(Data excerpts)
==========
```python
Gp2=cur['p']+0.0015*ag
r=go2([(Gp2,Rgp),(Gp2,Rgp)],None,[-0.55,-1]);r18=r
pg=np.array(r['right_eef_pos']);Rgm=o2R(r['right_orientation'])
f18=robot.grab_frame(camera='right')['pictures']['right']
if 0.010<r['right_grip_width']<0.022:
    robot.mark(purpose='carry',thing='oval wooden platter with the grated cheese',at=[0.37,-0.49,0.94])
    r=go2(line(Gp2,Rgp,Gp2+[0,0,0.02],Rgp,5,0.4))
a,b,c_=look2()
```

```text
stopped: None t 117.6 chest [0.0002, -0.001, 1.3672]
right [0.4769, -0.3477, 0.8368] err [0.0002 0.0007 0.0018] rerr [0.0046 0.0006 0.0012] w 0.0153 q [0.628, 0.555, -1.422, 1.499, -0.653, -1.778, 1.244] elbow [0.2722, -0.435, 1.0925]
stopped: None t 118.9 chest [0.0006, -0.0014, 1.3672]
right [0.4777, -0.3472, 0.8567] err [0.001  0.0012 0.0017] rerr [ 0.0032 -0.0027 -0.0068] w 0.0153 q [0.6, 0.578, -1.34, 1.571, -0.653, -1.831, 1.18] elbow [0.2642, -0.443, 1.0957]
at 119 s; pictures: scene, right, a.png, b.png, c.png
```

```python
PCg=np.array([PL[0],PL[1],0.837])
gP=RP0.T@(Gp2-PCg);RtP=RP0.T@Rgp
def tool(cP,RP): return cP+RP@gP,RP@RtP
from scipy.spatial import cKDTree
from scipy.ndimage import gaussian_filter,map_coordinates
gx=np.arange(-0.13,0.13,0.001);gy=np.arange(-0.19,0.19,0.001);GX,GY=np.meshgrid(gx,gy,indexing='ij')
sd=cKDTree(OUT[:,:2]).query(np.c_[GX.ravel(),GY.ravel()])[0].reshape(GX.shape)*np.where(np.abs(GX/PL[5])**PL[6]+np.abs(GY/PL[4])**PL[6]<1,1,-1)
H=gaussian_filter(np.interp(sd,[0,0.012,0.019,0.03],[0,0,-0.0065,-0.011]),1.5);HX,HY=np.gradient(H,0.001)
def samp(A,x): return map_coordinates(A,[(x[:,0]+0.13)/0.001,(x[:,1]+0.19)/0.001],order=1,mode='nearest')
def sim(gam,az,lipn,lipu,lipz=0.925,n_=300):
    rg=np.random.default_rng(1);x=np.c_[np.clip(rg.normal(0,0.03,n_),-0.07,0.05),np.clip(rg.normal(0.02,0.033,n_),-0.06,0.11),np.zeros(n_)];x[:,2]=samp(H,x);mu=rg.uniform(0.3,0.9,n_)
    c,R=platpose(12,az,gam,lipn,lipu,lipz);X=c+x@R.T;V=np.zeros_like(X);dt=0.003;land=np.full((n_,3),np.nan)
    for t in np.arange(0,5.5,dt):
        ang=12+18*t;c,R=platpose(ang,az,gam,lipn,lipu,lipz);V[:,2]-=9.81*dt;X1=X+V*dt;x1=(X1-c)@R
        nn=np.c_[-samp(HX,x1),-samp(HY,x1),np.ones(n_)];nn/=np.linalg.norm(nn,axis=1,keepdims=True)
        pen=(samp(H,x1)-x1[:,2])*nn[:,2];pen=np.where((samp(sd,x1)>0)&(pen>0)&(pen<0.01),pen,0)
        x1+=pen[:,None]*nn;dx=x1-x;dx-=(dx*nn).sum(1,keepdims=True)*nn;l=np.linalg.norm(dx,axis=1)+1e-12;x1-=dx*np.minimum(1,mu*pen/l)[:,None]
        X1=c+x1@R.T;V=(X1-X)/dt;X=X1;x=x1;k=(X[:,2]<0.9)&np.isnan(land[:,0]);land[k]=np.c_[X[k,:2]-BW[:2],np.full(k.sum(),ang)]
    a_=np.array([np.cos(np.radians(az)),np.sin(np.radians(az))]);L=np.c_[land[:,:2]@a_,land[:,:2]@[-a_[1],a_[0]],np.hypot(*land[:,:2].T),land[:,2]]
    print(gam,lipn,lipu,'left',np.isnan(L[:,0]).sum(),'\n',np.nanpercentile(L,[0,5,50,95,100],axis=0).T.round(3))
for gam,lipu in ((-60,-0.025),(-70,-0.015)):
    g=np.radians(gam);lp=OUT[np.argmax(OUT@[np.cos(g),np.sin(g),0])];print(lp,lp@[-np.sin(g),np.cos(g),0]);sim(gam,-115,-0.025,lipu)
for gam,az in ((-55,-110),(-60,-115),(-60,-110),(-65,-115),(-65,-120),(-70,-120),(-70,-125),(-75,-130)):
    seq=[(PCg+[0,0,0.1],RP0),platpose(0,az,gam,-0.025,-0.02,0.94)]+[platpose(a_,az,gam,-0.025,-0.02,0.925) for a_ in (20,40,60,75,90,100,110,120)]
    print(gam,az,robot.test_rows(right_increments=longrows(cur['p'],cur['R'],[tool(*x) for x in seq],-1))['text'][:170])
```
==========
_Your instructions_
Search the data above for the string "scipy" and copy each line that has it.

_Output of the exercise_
from scipy.spatial import cKDTree
from scipy.ndimage import gaussian_filter,map_coordinates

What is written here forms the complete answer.